- Born: August 12, 1912 Seattle, Washington, U.S.
- Died: April 21, 2010 (aged 97) Frontenac, Missouri, U.S.
- Education: University of Washington University of California, Berkeley (LLB)
- Occupation: Attorney
- Known for: Prosecutor at the Nuremberg Trials

= Whitney Robson Harris =

American lawyer

Whitney Robson Harris (August 12, 1912 – April 21, 2010) was an American attorney, and one of the last surviving prosecutors from the Nuremberg Trials.

== Early life and education ==
Harris was born in Seattle, Washington. His father was a car dealer. He attended the University of Washington and earned a law degree from the University of California, Berkeley. He later became a lawyer in the Navy at the rank of captain.

== Career ==
After the end of World War II, Harris was selected to be part of the legal team led by U.S. Supreme Court Justice Robert H. Jackson that began the prosecution of war criminals in Nuremberg, Germany. Harris led the team's case against Ernst Kaltenbrunner, the highest-ranking leader of the Nazi Security Police to face trial. He was successful in winning a conviction against Kaltenbrunner for war crimes and crimes against humanity. He was also responsible for interrogating Rudolf Franz Ferdinand Hoess, the former commander of the Auschwitz concentration camp. For his work in the Nuremberg trials, Harris was decorated with the Legion of Merit.

In February 2002, Washington University School of Law's "Institute for Global Legal Studies" was renamed to the Whitney R. Harris World Law Institute in honor and recognition of Harris' lifelong achievements in the field of international justice, and his support of legal education and research. He was a member of the Whitney R. Harris World Law Institute's International Council.

During an Experts' Meeting of The Crimes Against Humanity Initiative of the Institute in 2010 at the Brookings Institution, Harris made a plea just prior to his death to the legal experts, members of civil society and diplomats who were present. He stated. "Following the trials, the Genocide Convention was adopted in 1948, criminalizing the Nazis' attempt to exterminate European Jewry. The Geneva Conventions were elaborated in 1949, codifying the laws of war. But crimes against humanity- one of the most revolutionary and important elements of the Nuremberg Charter itself - were never set out in a treaty until the adoption of the International Criminal Court Statute in the summer of 1998. Practically speaking, what that means is that the words uttered after Nuremberg 'And never again' have but a hollow significance. My friends, this initiative of the Institute that bears my name is the first serious international effort to fill this gap, complete this work, and fulfill the Nuremberg legacy."

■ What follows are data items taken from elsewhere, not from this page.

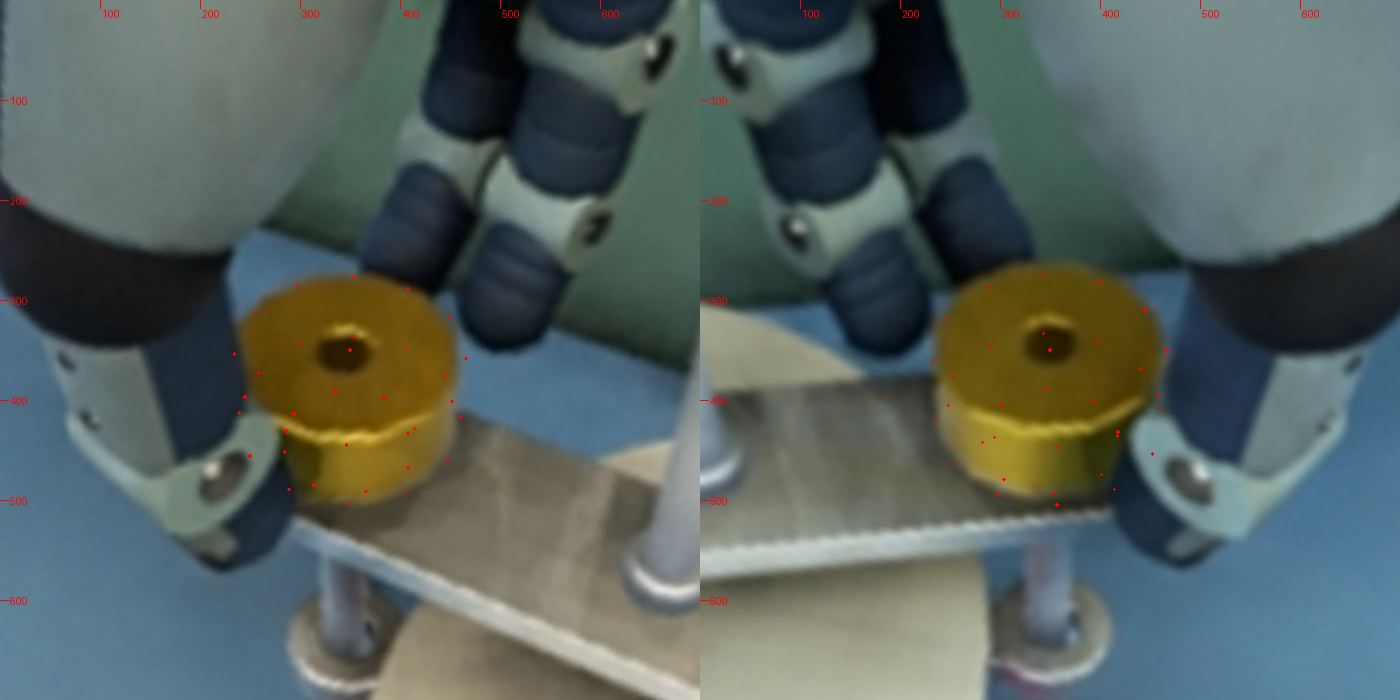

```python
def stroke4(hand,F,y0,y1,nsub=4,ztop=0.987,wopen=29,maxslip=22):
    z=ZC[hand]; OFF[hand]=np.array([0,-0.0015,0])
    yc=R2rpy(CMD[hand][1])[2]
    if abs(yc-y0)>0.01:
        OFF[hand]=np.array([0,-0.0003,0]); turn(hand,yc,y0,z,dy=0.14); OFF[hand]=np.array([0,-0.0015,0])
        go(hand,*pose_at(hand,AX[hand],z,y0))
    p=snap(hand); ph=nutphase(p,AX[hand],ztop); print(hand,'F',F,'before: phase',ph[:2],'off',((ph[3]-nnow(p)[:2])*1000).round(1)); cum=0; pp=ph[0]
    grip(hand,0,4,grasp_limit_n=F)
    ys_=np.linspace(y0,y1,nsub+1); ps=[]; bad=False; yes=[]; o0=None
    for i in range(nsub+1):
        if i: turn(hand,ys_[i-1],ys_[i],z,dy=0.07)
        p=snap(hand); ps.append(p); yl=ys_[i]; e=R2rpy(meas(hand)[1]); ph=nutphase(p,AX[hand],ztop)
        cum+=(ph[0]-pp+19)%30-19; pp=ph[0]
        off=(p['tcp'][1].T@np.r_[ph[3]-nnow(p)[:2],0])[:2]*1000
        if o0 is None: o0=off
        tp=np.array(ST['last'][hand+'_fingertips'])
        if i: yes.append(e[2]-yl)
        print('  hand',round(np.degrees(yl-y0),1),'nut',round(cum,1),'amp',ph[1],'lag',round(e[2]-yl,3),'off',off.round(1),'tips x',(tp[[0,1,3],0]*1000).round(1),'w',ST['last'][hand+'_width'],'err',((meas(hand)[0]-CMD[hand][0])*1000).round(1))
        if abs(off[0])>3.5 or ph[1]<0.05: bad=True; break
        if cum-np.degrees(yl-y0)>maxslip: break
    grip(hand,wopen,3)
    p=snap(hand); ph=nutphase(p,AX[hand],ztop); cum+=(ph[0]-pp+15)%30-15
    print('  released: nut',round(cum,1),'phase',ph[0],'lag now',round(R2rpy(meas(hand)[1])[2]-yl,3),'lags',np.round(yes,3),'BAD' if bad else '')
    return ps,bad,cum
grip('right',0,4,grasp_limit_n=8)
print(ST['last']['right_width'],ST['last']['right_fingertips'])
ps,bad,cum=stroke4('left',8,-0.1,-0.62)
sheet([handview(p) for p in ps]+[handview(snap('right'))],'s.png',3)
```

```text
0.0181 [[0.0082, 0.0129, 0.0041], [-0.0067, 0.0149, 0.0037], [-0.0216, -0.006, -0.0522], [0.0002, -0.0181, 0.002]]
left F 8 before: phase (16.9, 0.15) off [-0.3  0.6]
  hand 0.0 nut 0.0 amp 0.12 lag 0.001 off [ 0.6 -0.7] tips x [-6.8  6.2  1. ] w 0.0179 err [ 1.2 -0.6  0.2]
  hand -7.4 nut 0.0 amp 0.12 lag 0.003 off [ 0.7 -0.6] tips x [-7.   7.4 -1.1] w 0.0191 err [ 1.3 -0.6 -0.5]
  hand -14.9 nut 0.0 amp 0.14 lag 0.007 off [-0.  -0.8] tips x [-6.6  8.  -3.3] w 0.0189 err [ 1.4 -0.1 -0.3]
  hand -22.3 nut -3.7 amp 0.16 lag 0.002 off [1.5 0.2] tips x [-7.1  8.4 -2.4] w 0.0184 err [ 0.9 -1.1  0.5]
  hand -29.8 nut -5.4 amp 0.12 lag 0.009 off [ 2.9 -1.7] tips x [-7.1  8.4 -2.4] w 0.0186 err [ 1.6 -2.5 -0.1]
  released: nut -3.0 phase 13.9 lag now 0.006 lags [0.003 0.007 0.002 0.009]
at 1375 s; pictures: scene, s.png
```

Harris spoke of the institutional evil of the Nazi regime in Germany during an interview in 2008: "Society lays the groundwork, and we develop in that society... We become part of that society, we're captivated by it, and we might do evil, too. It makes you wonder about where is the future of mankind - is evil going to triumph ultimately, or is good going to triumph? You have to find the good instincts that are in all of us."

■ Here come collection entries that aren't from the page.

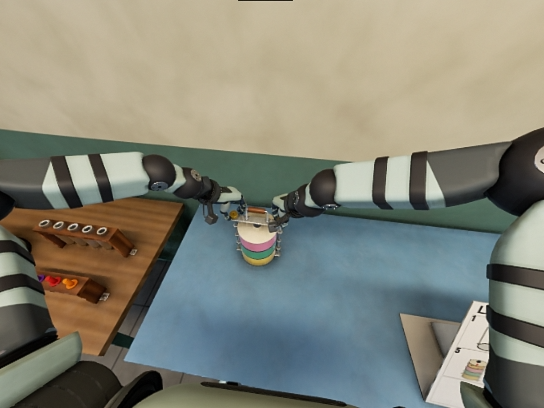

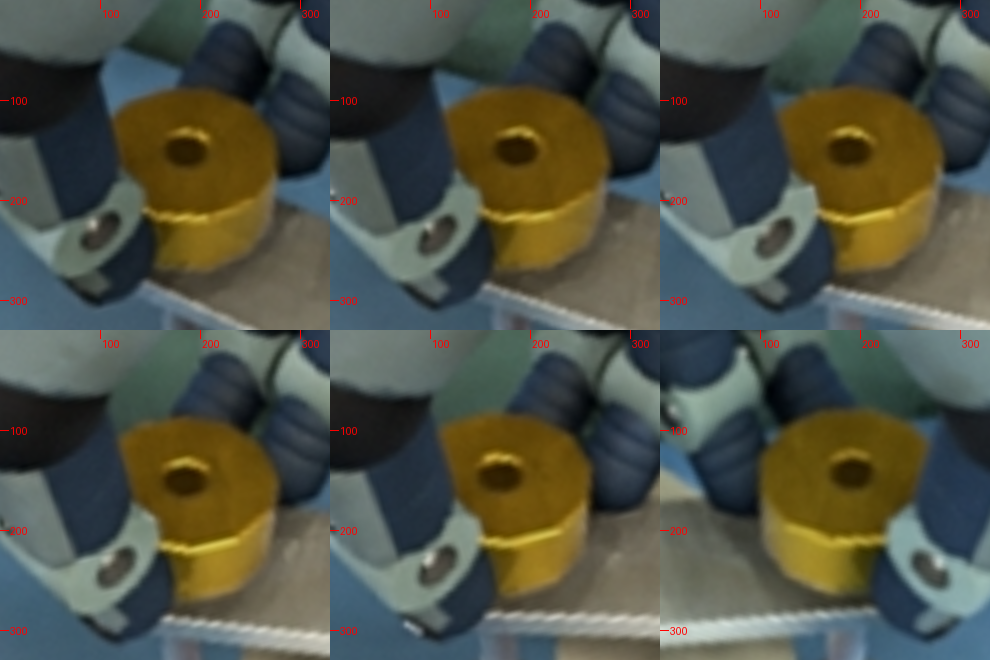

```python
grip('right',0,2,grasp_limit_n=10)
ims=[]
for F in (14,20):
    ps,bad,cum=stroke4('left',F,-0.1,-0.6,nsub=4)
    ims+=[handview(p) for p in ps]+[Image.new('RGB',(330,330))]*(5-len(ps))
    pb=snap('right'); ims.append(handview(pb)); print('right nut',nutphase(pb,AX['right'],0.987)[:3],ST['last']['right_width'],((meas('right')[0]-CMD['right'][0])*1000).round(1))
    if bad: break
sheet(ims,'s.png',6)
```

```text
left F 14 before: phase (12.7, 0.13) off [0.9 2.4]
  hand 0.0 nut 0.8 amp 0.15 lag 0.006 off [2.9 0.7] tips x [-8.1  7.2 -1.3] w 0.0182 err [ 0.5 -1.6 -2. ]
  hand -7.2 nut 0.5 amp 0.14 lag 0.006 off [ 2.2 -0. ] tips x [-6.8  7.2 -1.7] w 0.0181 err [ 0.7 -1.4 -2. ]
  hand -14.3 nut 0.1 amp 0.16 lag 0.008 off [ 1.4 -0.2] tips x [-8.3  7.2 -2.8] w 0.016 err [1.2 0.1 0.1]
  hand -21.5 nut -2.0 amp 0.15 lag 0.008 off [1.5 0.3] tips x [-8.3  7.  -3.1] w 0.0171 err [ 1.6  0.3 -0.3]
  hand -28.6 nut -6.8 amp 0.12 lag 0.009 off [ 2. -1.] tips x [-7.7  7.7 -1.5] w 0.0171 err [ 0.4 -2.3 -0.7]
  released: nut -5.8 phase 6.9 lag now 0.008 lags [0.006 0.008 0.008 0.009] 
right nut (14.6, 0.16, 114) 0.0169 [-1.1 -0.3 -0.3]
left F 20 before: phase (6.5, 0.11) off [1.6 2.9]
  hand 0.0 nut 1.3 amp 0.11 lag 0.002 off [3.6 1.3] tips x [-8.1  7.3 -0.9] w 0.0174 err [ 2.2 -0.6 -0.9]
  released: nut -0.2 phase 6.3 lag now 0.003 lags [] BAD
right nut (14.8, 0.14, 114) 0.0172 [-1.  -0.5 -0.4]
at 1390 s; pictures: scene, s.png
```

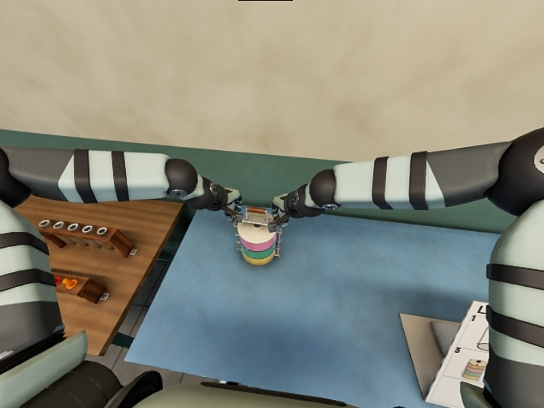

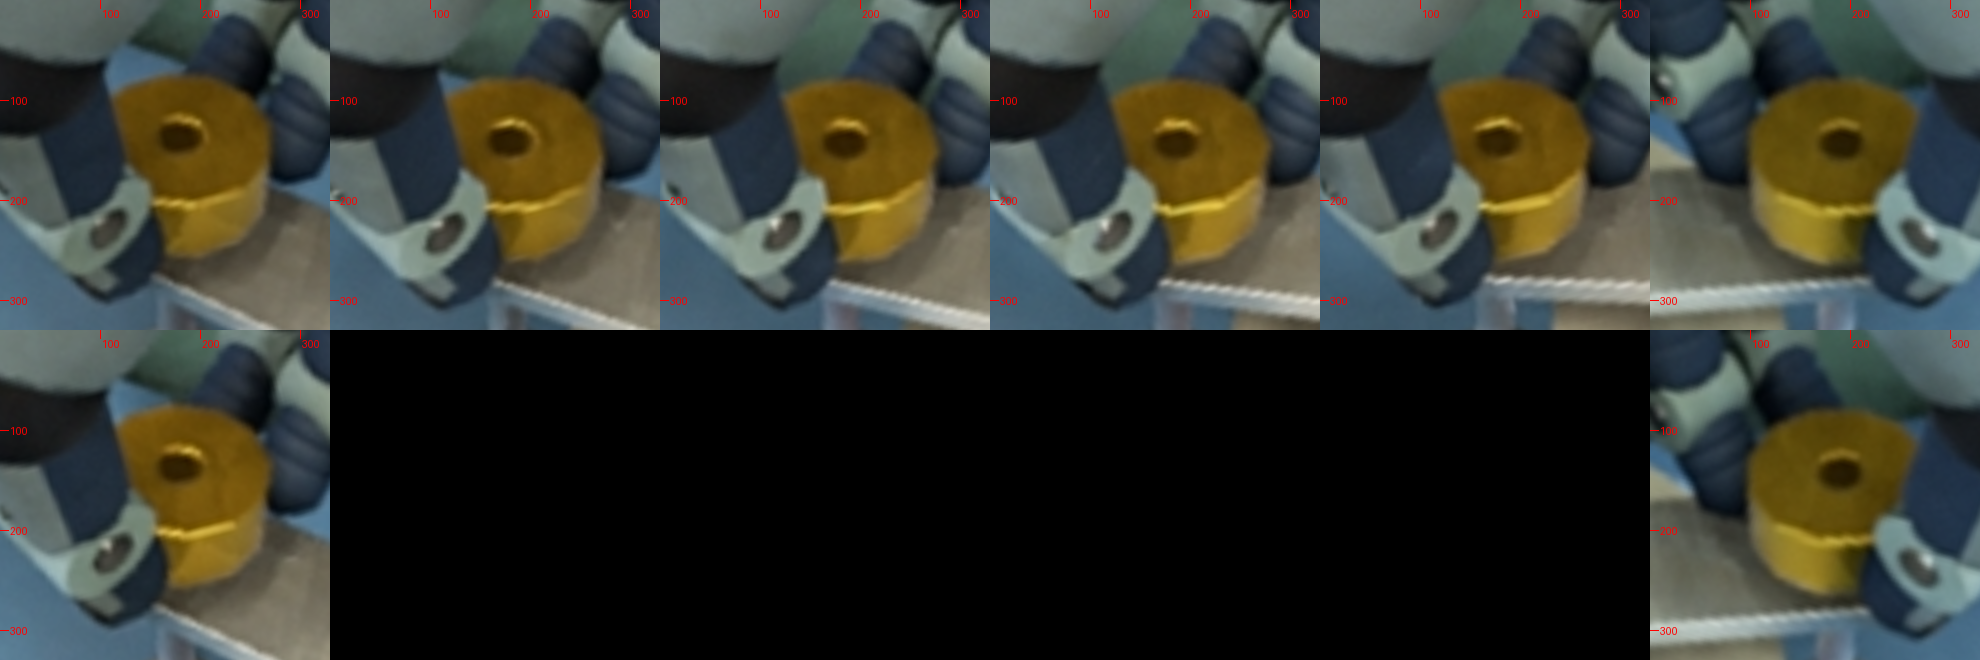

Seeing environmental conservation as another important component in promoting good in the world, Harris was also a founding member of the Development Board of the International Center for Tropical Ecology at the University of Missouri-St. Louis. The center was renamed the Whitney R. Harris World Ecology Center after a significant donation in 2006.

== Personal life ==
Harris was married three times. His first wife was Gerda Harris of Hidden Hills, California. She died in 2012. He married his second wife, with whom he had a son, his only child, in 1964. They were married until her death, in 1999. Harris married his third wife in 2000. He died at his home from cancer in 2010.